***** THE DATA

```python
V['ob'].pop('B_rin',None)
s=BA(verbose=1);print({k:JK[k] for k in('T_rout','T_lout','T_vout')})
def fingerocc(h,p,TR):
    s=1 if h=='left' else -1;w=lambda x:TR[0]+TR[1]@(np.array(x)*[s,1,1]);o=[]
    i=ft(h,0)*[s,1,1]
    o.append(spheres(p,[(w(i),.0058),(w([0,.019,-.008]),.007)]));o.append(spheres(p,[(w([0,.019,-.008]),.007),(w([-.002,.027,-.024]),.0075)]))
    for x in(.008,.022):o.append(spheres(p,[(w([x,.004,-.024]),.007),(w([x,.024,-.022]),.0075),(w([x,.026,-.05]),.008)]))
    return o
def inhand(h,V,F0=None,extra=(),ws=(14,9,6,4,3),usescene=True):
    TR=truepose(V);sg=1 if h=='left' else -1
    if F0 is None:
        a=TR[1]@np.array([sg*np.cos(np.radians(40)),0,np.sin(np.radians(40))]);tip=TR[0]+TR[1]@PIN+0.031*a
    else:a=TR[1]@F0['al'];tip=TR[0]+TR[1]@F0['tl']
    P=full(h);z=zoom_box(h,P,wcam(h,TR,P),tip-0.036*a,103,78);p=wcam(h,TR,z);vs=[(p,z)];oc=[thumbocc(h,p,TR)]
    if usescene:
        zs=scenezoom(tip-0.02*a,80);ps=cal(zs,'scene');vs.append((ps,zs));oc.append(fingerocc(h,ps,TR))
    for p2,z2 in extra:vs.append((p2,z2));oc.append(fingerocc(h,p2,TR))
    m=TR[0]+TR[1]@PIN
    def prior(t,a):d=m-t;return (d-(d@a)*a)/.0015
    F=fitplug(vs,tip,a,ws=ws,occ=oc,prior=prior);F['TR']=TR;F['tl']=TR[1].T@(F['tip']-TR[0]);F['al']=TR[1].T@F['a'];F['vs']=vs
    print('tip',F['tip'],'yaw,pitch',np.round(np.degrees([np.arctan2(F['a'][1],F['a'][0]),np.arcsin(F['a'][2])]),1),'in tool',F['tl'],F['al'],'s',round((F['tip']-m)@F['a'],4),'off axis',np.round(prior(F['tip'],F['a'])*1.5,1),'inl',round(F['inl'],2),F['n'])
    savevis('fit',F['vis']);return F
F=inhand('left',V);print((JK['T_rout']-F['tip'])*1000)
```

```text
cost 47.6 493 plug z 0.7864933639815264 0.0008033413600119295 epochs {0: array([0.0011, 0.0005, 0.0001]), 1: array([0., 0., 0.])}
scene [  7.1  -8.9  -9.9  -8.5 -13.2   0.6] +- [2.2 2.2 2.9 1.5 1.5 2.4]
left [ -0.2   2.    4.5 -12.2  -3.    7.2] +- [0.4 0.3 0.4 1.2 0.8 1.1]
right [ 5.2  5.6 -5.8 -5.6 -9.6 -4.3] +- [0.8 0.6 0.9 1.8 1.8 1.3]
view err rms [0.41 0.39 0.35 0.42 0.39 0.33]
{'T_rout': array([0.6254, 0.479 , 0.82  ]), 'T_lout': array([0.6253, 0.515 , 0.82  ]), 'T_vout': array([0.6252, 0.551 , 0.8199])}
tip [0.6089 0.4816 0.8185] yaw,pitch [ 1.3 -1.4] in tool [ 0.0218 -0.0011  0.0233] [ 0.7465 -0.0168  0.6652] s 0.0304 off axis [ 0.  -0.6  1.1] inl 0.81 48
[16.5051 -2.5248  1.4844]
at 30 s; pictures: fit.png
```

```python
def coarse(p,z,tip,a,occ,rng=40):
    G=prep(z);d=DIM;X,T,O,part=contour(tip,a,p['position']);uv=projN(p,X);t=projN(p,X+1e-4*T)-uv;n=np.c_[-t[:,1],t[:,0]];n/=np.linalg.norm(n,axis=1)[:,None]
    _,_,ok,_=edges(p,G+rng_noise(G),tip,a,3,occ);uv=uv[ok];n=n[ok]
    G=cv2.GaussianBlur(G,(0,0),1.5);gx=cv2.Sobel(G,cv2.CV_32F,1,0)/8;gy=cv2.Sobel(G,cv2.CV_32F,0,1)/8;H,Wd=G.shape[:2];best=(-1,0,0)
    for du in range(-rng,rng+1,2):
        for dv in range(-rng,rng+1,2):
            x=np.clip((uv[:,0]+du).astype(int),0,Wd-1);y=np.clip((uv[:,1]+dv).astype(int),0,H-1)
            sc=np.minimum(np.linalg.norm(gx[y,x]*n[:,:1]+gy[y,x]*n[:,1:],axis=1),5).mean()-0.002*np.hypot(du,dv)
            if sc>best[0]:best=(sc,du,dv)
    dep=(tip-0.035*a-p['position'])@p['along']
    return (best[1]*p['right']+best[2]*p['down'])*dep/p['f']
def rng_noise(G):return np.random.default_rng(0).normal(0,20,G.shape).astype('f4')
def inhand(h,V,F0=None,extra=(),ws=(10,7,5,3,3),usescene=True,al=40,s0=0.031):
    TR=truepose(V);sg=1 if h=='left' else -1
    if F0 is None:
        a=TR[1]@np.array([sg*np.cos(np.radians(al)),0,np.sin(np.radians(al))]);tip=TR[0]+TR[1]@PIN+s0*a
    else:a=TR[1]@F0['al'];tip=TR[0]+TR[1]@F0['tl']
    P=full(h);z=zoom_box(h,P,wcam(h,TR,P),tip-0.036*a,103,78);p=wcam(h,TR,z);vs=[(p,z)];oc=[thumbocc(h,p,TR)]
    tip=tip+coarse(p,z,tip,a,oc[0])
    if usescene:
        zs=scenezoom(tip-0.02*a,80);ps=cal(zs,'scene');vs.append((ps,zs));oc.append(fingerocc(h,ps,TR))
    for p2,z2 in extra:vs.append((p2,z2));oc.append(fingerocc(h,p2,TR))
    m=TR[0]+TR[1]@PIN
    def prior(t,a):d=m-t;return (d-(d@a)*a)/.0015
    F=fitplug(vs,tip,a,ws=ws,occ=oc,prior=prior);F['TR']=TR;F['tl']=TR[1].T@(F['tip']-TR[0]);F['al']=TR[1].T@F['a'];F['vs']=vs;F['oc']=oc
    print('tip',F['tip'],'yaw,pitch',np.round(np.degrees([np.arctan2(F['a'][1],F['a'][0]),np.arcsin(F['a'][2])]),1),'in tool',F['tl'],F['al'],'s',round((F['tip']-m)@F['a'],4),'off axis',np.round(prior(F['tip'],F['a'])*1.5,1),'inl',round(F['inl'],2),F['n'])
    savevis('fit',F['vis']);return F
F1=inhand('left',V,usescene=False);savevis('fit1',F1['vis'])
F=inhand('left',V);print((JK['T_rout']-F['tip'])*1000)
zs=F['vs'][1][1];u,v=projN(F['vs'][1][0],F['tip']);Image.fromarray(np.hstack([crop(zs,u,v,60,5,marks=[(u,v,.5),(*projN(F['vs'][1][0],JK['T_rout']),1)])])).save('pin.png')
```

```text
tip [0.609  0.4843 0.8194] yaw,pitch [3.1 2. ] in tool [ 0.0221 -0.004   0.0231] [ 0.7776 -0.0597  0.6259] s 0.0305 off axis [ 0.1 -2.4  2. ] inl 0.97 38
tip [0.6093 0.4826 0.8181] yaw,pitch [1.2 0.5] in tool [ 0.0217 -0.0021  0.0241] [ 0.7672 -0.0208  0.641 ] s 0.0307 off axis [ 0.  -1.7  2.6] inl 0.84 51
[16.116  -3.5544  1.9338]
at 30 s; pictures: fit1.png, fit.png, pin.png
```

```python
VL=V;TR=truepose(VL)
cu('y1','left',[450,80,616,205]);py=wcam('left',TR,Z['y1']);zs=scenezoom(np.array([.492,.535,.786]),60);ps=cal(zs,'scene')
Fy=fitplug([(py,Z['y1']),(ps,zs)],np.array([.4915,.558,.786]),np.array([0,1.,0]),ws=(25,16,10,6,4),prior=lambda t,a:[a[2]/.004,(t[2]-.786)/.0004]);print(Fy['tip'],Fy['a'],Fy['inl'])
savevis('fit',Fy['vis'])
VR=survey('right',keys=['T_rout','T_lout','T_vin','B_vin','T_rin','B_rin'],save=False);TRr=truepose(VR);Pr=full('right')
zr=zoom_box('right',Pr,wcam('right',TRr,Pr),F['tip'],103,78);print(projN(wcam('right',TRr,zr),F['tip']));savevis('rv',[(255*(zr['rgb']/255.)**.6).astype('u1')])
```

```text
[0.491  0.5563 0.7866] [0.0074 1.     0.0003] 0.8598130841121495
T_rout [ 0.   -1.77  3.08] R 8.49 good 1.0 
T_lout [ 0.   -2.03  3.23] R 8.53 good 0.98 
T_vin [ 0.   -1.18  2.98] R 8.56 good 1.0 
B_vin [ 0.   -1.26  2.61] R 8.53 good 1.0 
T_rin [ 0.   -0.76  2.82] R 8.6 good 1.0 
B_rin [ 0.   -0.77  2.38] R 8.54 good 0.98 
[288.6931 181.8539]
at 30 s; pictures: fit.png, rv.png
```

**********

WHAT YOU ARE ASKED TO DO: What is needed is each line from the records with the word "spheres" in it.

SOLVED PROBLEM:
    o.append(spheres(p,[(w(i),.0058),(w([0,.019,-.008]),.007)]));o.append(spheres(p,[(w([0,.019,-.008]),.007),(w([-.002,.027,-.024]),.0075)]))
    for x in(.008,.022):o.append(spheres(p,[(w([x,.004,-.024]),.007),(w([x,.024,-.022]),.0075),(w([x,.026,-.05]),.008)]))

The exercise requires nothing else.